Two more rockets exploded down the way, and then the attack was over.

Just. Like. That.

Its residual effects, though, would hang around for a while. A long while.

•••

After I got the call informing me I’d been transferred to the state’s National Guard infantry brigade and would be going to Iraq, I had one simple but monumentally important question. I asked every combat veteran I could find.

“How do you live in a place where you might die the next step you take? How does your mind process that threat and allow you to function? How do you do that?”

Every one of them — every one — answered the same way.

“You just do.”

That didn’t square. There must be more to forcing your mind to turn off fear and avoid self-preservation. There had to be more to existing — to living — in a combat zone.
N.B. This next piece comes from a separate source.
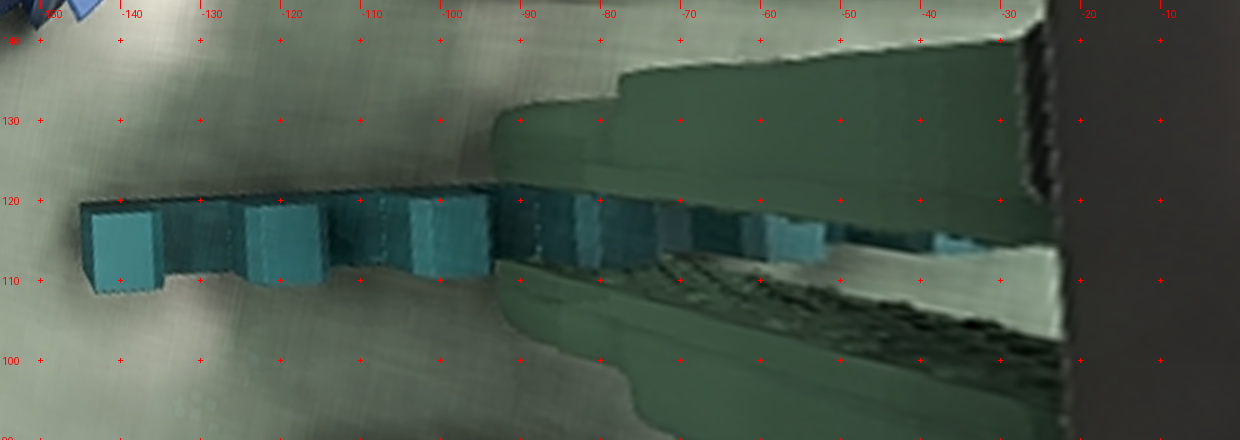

All those people who’d been there must be wrong. The alternative was inconceivable — to someone who hadn’t been to war.

•••

In Iraq, I was a gun truck driver on convoy escort missions. It was my job to make sure no one infiltrated our convoy and, when necessary, get my gunner to the best firing position possible. I was also the personal security detail for the cavalry squadron commander, meaning I shadowed him wherever he went.

And he went. A lot.

We logged more than 8,000 miles on the roadways of Iraq.

Main Supply Route Tampa was the easiest of them all. Relatively, I suppose. It was the north/south interstate. We could roll up and down Tampa. For a few hours at least. Until the scouts found a bomb. Which almost always happened. Then, we would wait for route clearance units to blow it up so we could get on our way.

Route Yankee. The back way into the huge base at BIAP. Baghdad International Airport. Ditches on either side. Snaking, curling road which slowed convoys to a crawl. Perfect for an ambush I always thought. Never liked that last bit of road before we got into the secure area.

Haifa Street. Baghdad proper. Tall walls on each side. Cover for whomever had grenades, rocket-launchers, whatever. Vehicles — potential moving bombs — everywhere. Hated Haifa Street.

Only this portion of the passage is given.